One of his earliest significant gigs was an 18-month stay with Art Farmer and Benny Golson’s Jazztet. After the Jazztet disbanded, Mabern worked with Jimmy Forrest, Lionel Hampton, Donald Byrd and did a brief stint with Miles Davis in 1963. He worked with J.J. Johnson (1963-65), Lee Morgan(1965) and Hank Mobley- recording the album, Dippin’. Sonny Rollins, Freddie Hubbard, Joe Williams (1966-67) Mabern also played in a quartet with guitarist Wes Montgomery. Decades later Mabern praised the joyous quality of Montgomery’s playing and personality and told an interviewer:
The music was challenging. He’d just start playing. He’d say “Mabern, play this with me.” Now, if he had a specific thing he wanted me to play, like say maybe he wanted me to play a figure with him in unison, ok, and I’d pick it right up because of the fact that I’m self taught, always had to use my ears anyway… Then there’d be times when he’d say, “Mabern, you play this with me,” and it might be the harmony part to what he’s playing…whatever way, it was always a challenge. He always said, “Mabern, you’re a bad cat.” And I’d say, “Oh, I’m just trying to keep up with you.”

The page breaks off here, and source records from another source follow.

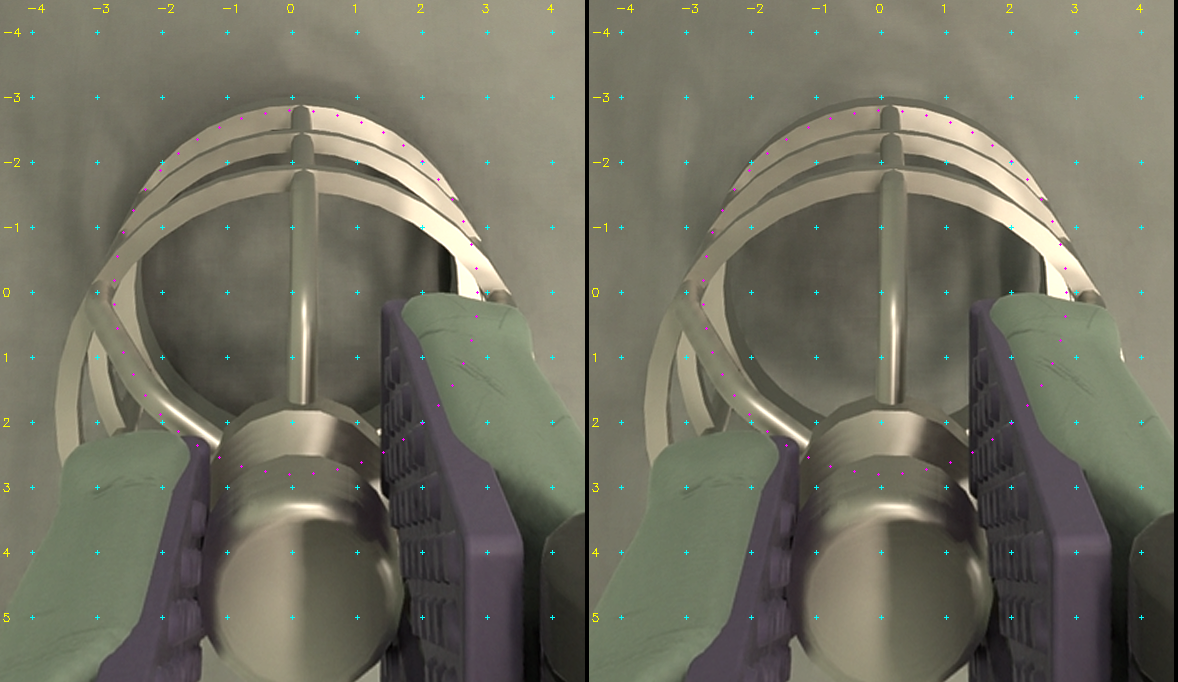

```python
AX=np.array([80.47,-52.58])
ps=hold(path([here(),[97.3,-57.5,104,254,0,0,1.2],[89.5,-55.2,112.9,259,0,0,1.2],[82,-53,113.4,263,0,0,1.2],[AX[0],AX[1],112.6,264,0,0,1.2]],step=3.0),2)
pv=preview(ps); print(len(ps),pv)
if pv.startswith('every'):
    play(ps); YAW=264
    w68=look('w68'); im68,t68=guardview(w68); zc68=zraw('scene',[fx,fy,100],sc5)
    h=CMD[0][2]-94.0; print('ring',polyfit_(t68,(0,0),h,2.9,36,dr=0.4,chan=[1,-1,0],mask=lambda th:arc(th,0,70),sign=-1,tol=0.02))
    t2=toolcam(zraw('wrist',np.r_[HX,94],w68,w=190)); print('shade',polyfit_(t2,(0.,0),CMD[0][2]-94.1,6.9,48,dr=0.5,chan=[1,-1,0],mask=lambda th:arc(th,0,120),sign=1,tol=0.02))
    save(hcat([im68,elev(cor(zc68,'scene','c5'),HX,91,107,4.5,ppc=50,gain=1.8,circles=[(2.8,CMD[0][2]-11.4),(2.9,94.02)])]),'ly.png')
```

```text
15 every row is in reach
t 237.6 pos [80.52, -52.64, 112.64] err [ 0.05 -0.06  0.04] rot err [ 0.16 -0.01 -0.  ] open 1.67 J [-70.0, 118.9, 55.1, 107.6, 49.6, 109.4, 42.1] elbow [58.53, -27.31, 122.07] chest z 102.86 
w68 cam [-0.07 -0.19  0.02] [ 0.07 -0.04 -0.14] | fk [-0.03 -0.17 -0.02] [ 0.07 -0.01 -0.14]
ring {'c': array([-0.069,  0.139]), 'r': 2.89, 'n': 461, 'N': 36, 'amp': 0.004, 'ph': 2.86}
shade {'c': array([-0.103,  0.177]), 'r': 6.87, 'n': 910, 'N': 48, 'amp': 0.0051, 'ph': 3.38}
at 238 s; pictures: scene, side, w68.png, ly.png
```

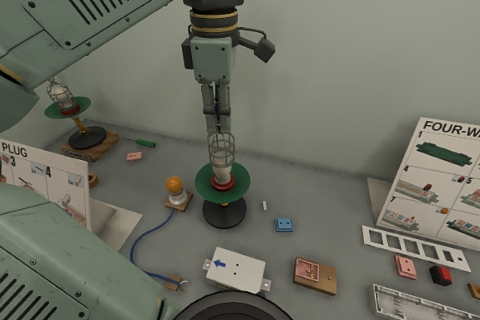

Between 1968-70, Mabern led four albums for Prestige, the first being A Few Miles From Memphis with a lineup that featured two saxophonists, one of them fellow Memphis native George Coleman. As the 1970s began, Harold Mabern became a key member of Lee Morgan’s working group and appeared on several live and studio recordings made by the trumpeter before his death in 1972.

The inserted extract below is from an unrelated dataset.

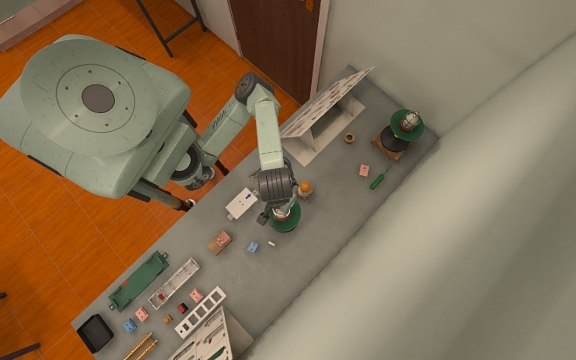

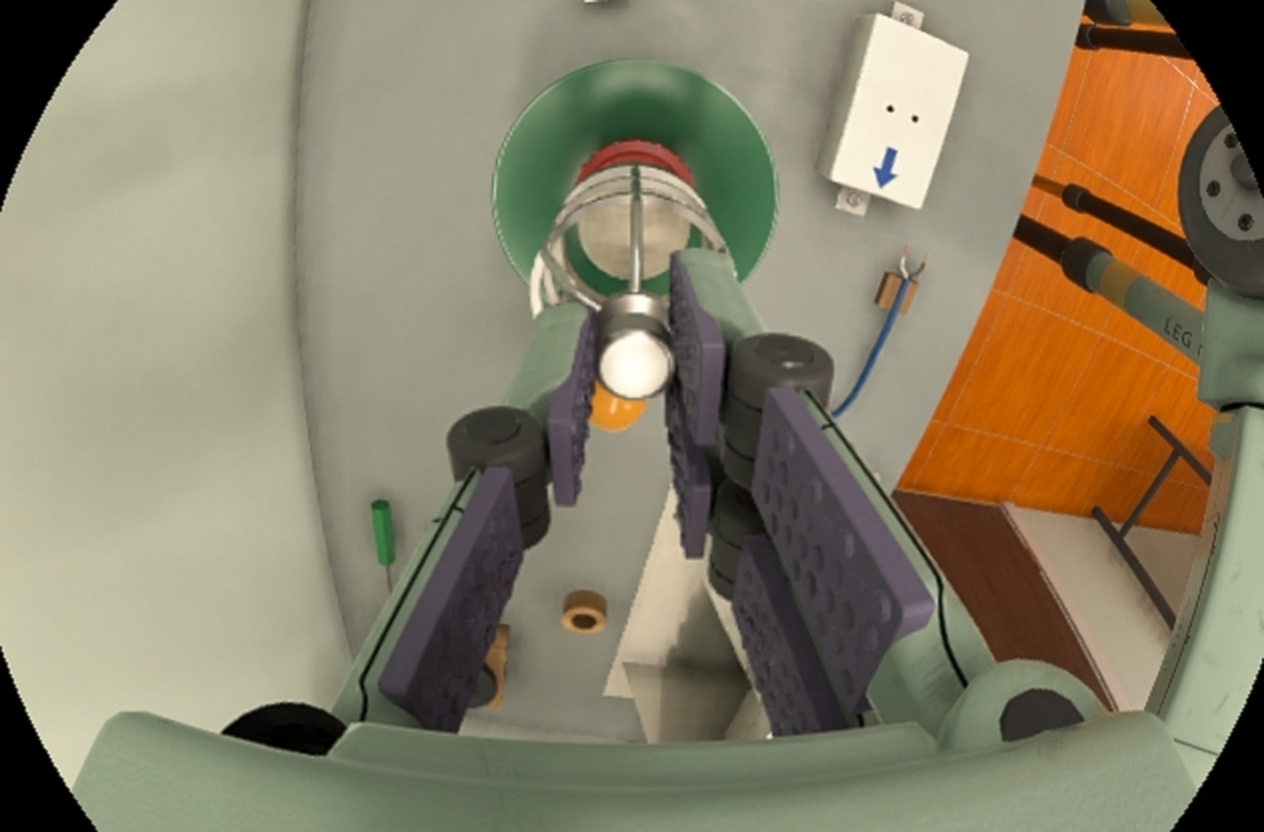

In 1971, he played on Stanley Turrentine’s The Sugar Man and Don’t Mess With Mr. T. album in 1973. In 1972 he recorded with Stanley Cowell’s Piano Choir.
In more recent years, he has toured and recorded extensively with his former William Paterson University student, the tenor saxophonist Eric Alexander. To date, Mabern and Alexander have appeared on over twenty CDs together. A longtime faculty member at William Paterson University since 1981, Mabern is also a frequent instructor at the Stanford Jazz Workshop.
Harold Mabern has recorded as a leader for DIW/Columbia and Sackville and toured with the Contemporary Piano Ensemble (1993-1995).